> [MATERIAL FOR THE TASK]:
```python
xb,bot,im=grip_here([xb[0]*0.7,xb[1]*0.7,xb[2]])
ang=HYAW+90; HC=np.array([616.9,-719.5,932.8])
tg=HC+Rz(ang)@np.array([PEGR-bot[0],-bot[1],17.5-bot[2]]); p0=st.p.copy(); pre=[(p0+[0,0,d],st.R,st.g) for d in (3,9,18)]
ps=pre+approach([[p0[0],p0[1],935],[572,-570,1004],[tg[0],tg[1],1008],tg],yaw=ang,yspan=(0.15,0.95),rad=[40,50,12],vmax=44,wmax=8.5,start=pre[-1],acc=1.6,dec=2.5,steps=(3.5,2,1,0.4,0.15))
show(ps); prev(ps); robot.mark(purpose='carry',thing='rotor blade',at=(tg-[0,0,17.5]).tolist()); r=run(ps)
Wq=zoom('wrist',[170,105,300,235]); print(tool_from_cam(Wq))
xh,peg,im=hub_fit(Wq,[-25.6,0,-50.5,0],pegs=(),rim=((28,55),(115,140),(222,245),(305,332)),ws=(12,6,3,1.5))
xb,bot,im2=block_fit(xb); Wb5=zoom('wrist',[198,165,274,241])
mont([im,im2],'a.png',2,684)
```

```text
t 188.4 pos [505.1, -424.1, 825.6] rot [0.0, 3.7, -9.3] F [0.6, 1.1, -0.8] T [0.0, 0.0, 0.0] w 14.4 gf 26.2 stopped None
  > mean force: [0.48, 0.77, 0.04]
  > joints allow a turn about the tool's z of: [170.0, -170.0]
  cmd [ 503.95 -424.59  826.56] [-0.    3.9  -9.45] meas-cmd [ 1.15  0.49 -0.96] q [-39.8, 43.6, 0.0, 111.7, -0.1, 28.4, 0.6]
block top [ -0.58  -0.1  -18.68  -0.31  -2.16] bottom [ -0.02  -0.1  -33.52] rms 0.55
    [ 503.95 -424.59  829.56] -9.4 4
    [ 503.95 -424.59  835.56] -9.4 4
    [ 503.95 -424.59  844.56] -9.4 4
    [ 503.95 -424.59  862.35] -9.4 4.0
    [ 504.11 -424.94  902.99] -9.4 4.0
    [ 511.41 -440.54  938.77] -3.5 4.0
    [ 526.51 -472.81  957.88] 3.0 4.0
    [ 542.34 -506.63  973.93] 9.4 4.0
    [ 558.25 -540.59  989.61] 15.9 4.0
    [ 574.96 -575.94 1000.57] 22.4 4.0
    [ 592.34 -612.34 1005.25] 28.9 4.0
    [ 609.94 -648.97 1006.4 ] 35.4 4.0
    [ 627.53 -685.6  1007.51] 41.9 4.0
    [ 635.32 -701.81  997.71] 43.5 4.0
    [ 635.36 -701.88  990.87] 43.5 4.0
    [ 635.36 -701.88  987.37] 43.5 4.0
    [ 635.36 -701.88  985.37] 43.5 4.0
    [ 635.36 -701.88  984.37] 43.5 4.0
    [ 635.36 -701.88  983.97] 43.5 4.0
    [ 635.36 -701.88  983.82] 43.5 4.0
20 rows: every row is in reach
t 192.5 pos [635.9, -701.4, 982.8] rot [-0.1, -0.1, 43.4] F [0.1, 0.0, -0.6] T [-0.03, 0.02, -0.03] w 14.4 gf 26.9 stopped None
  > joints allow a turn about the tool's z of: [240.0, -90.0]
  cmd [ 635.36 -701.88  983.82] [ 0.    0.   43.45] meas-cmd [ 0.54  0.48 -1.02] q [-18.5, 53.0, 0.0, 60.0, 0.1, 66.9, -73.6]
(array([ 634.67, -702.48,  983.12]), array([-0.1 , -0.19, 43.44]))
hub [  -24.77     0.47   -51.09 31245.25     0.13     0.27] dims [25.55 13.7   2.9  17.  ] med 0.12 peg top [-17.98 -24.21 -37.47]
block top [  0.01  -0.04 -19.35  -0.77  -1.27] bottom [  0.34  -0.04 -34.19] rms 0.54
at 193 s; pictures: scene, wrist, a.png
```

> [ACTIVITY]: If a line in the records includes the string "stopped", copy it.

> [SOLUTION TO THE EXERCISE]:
t 188.4 pos [505.1, -424.1, 825.6] rot [0.0, 3.7, -9.3] F [0.6, 1.1, -0.8] T [0.0, 0.0, 0.0] w 14.4 gf 26.2 stopped None
t 192.5 pos [635.9, -701.4, 982.8] rot [-0.1, -0.1, 43.4] F [0.1, 0.0, -0.6] T [-0.03, 0.02, -0.03] w 14.4 gf 26.9 stopped None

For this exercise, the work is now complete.